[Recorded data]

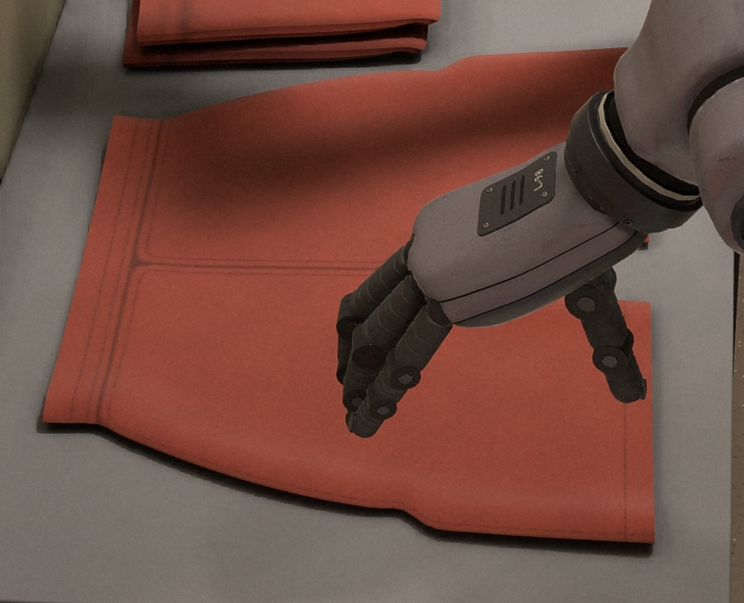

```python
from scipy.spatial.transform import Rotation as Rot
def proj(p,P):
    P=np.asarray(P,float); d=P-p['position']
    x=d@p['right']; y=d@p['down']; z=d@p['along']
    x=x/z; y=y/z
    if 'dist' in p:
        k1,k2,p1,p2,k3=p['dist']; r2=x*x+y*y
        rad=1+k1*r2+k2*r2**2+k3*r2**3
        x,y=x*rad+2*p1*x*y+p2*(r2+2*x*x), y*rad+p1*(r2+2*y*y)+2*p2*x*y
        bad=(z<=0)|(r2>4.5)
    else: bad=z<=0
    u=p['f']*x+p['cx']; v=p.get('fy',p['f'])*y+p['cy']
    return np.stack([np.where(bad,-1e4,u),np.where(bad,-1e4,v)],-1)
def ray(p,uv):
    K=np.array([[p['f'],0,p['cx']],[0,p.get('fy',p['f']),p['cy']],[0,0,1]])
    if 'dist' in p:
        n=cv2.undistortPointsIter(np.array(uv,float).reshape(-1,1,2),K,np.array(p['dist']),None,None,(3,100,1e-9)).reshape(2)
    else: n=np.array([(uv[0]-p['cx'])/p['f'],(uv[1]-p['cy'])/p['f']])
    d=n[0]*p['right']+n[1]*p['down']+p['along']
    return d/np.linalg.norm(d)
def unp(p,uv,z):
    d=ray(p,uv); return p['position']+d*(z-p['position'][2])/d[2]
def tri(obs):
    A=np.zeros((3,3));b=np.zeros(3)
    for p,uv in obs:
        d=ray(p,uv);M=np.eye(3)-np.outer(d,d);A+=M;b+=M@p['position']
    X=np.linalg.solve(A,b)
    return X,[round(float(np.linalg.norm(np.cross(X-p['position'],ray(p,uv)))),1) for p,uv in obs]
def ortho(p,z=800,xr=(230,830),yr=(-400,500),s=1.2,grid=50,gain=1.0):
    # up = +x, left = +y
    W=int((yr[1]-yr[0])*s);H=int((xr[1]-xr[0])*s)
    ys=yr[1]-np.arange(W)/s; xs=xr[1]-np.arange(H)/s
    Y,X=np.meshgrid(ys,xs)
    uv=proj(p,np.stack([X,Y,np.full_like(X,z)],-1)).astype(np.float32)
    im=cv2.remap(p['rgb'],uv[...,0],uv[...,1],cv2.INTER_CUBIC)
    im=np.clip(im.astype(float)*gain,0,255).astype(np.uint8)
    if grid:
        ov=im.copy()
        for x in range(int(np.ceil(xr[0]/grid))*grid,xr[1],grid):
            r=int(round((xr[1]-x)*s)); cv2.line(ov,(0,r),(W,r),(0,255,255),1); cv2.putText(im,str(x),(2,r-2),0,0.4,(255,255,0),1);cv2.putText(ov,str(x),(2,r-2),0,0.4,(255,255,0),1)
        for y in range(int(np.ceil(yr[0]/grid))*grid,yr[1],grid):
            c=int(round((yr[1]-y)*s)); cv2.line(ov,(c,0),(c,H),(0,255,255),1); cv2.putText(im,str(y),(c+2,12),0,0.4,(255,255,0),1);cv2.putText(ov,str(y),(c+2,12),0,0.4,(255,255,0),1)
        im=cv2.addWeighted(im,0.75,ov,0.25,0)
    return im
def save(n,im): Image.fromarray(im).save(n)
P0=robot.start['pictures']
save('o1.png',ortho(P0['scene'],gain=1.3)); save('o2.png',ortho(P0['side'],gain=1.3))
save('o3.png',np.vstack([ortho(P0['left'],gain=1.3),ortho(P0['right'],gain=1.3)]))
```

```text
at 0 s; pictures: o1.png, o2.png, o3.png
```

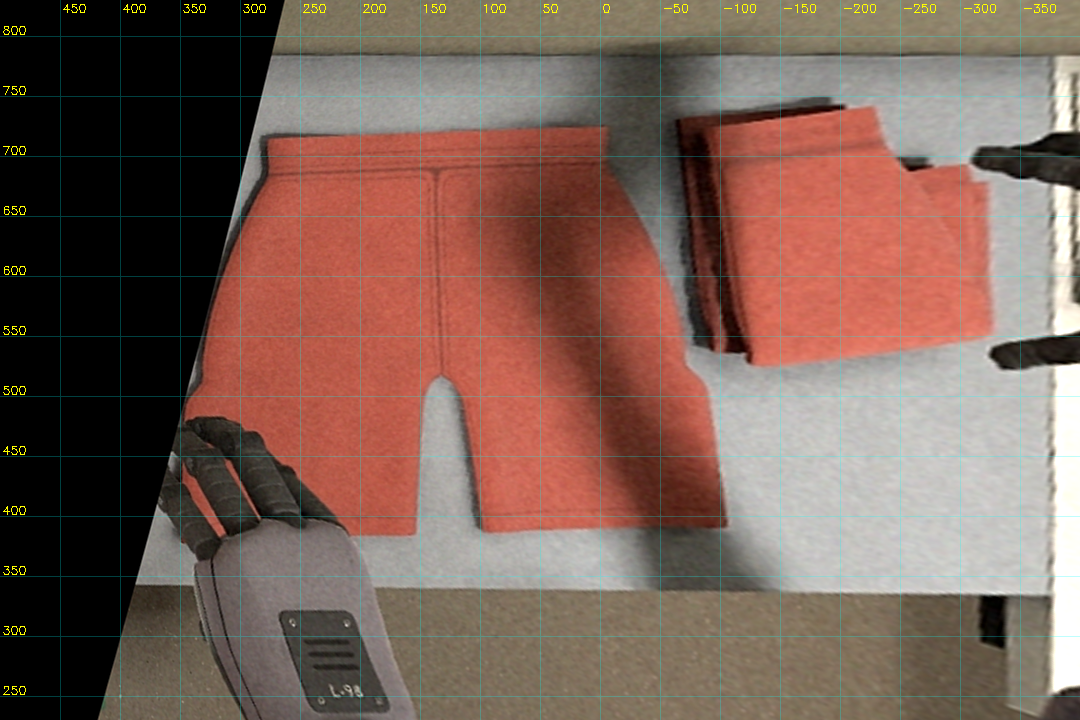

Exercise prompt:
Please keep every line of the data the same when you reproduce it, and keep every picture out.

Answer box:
```python
from scipy.spatial.transform import Rotation as Rot
def proj(p,P):
    P=np.asarray(P,float); d=P-p['position']
    x=d@p['right']; y=d@p['down']; z=d@p['along']
    x=x/z; y=y/z
    if 'dist' in p:
        k1,k2,p1,p2,k3=p['dist']; r2=x*x+y*y
        rad=1+k1*r2+k2*r2**2+k3*r2**3
        x,y=x*rad+2*p1*x*y+p2*(r2+2*x*x), y*rad+p1*(r2+2*y*y)+2*p2*x*y
        bad=(z<=0)|(r2>4.5)
    else: bad=z<=0
    u=p['f']*x+p['cx']; v=p.get('fy',p['f'])*y+p['cy']
    return np.stack([np.where(bad,-1e4,u),np.where(bad,-1e4,v)],-1)
def ray(p,uv):
    K=np.array([[p['f'],0,p['cx']],[0,p.get('fy',p['f']),p['cy']],[0,0,1]])
    if 'dist' in p:
        n=cv2.undistortPointsIter(np.array(uv,float).reshape(-1,1,2),K,np.array(p['dist']),None,None,(3,100,1e-9)).reshape(2)
    else: n=np.array([(uv[0]-p['cx'])/p['f'],(uv[1]-p['cy'])/p['f']])
    d=n[0]*p['right']+n[1]*p['down']+p['along']
    return d/np.linalg.norm(d)
def unp(p,uv,z):
    d=ray(p,uv); return p['position']+d*(z-p['position'][2])/d[2]
def tri(obs):
    A=np.zeros((3,3));b=np.zeros(3)
    for p,uv in obs:
        d=ray(p,uv);M=np.eye(3)-np.outer(d,d);A+=M;b+=M@p['position']
    X=np.linalg.solve(A,b)
    return X,[round(float(np.linalg.norm(np.cross(X-p['position'],ray(p,uv)))),1) for p,uv in obs]
def ortho(p,z=800,xr=(230,830),yr=(-400,500),s=1.2,grid=50,gain=1.0):
    # up = +x, left = +y
    W=int((yr[1]-yr[0])*s);H=int((xr[1]-xr[0])*s)
    ys=yr[1]-np.arange(W)/s; xs=xr[1]-np.arange(H)/s
    Y,X=np.meshgrid(ys,xs)
    uv=proj(p,np.stack([X,Y,np.full_like(X,z)],-1)).astype(np.float32)
    im=cv2.remap(p['rgb'],uv[...,0],uv[...,1],cv2.INTER_CUBIC)
    im=np.clip(im.astype(float)*gain,0,255).astype(np.uint8)
    if grid:
        ov=im.copy()
        for x in range(int(np.ceil(xr[0]/grid))*grid,xr[1],grid):
            r=int(round((xr[1]-x)*s)); cv2.line(ov,(0,r),(W,r),(0,255,255),1); cv2.putText(im,str(x),(2,r-2),0,0.4,(255,255,0),1);cv2.putText(ov,str(x),(2,r-2),0,0.4,(255,255,0),1)
        for y in range(int(np.ceil(yr[0]/grid))*grid,yr[1],grid):
            c=int(round((yr[1]-y)*s)); cv2.line(ov,(c,0),(c,H),(0,255,255),1); cv2.putText(im,str(y),(c+2,12),0,0.4,(255,255,0),1);cv2.putText(ov,str(y),(c+2,12),0,0.4,(255,255,0),1)
        im=cv2.addWeighted(im,0.75,ov,0.25,0)
    return im
def save(n,im): Image.fromarray(im).save(n)
P0=robot.start['pictures']
save('o1.png',ortho(P0['scene'],gain=1.3)); save('o2.png',ortho(P0['side'],gain=1.3))
save('o3.png',np.vstack([ortho(P0['left'],gain=1.3),ortho(P0['right'],gain=1.3)]))
```

```text
at 0 s; pictures: o1.png, o2.png, o3.png
```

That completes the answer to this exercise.